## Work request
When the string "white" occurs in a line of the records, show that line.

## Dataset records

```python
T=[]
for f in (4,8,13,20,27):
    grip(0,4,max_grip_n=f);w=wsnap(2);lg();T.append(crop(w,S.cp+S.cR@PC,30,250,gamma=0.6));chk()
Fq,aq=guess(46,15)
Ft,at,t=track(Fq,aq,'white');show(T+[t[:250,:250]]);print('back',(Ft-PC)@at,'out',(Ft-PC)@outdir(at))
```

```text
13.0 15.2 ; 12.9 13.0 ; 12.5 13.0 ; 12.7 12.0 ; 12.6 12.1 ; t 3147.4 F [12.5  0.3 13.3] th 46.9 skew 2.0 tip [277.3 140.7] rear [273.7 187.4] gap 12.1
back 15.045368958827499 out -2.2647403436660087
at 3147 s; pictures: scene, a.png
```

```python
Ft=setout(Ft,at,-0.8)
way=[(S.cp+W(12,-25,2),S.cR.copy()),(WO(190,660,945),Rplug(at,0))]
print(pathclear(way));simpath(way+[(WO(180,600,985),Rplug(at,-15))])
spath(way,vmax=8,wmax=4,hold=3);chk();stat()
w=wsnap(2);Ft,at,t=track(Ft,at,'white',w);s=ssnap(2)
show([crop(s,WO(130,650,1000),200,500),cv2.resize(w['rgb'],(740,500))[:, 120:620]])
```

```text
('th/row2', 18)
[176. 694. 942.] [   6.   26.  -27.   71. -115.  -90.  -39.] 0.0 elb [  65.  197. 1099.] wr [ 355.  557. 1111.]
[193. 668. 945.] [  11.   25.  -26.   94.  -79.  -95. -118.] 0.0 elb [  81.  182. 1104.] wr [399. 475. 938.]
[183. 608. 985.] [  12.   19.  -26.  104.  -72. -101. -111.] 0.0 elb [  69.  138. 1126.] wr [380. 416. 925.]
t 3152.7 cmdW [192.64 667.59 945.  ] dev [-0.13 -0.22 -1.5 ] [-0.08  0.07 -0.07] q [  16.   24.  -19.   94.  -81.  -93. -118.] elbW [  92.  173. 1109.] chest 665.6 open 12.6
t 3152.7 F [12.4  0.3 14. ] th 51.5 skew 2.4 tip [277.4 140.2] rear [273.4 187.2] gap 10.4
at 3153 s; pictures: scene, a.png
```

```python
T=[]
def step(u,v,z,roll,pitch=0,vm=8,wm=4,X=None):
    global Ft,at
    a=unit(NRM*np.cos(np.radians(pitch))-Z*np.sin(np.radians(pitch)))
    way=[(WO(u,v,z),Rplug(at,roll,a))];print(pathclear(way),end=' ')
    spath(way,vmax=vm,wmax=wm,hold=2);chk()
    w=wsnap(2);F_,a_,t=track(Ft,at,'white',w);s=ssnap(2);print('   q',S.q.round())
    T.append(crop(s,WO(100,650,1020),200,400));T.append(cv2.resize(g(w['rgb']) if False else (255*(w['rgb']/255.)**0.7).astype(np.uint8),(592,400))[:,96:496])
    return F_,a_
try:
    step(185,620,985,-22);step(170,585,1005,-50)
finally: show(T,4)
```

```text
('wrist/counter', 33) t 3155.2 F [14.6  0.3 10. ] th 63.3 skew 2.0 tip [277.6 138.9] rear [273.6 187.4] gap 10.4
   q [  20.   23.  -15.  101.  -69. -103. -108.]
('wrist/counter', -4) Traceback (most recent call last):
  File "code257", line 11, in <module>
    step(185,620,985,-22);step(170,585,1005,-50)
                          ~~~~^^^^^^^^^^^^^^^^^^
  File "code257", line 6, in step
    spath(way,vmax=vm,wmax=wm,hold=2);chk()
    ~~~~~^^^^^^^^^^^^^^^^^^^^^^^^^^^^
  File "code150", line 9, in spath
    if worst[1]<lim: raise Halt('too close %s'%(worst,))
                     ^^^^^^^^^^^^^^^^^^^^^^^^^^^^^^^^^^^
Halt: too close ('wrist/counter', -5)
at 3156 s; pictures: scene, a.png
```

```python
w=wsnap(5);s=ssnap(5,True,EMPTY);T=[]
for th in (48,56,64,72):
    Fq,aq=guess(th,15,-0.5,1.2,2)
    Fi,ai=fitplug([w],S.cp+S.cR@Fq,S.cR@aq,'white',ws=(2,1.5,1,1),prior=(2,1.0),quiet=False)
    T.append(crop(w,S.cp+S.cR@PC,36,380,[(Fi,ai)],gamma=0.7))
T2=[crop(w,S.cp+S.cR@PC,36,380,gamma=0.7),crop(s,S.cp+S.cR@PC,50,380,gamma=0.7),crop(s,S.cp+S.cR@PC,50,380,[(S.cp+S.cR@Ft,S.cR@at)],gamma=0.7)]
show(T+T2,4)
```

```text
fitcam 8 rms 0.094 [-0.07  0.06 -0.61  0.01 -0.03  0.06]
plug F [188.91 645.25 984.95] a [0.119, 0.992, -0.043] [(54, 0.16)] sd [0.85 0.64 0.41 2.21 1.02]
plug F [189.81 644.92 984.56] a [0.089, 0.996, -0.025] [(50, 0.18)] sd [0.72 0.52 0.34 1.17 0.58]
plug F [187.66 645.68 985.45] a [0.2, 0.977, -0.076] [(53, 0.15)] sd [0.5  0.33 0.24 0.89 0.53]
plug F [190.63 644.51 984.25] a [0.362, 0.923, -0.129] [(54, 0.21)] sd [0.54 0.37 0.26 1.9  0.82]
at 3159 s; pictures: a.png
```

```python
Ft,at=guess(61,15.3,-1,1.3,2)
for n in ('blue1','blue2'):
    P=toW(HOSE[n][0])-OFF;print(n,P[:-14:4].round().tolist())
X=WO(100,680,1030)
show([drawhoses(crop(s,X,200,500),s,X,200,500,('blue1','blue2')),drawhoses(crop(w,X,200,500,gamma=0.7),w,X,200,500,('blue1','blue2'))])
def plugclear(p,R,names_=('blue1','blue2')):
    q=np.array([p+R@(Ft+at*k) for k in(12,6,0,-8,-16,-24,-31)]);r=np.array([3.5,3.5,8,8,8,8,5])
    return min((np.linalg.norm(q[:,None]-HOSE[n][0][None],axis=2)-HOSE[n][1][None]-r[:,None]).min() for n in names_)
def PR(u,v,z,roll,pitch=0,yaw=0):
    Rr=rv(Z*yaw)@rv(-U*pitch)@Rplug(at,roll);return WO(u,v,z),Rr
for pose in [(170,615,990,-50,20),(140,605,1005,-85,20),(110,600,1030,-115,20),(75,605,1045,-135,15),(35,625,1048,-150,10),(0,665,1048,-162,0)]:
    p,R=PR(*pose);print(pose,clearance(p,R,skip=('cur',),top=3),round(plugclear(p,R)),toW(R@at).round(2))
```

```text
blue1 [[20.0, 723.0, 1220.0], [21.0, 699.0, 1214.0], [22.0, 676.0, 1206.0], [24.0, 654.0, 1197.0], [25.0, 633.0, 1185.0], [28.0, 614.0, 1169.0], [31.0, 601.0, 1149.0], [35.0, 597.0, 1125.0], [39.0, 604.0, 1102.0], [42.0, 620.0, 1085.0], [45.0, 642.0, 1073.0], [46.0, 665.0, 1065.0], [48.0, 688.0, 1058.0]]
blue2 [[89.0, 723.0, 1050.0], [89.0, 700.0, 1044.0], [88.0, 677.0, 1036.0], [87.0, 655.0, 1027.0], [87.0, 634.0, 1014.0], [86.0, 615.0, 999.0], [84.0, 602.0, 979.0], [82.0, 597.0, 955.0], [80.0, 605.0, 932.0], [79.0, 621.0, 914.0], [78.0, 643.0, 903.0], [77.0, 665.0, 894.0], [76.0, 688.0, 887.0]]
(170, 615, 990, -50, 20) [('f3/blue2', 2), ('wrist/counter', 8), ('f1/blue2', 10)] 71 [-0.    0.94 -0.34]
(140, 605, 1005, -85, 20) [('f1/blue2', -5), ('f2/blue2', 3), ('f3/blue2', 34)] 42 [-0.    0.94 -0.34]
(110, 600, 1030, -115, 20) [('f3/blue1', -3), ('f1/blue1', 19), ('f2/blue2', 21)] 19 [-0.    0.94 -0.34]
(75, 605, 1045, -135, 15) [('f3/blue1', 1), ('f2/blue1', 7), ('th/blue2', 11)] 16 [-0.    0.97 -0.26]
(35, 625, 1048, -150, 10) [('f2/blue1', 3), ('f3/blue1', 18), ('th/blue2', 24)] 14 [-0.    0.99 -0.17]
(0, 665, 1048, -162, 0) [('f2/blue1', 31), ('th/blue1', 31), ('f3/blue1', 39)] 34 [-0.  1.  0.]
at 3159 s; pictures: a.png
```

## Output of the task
Ft,at,t=track(Fq,aq,'white');show(T+[t[:250,:250]]);print('back',(Ft-PC)@at,'out',(Ft-PC)@outdir(at))
w=wsnap(2);Ft,at,t=track(Ft,at,'white',w);s=ssnap(2)
    w=wsnap(2);F_,a_,t=track(Ft,at,'white',w);s=ssnap(2);print('   q',S.q.round())
    Fi,ai=fitplug([w],S.cp+S.cR@Fq,S.cR@aq,'white',ws=(2,1.5,1,1),prior=(2,1.0),quiet=False)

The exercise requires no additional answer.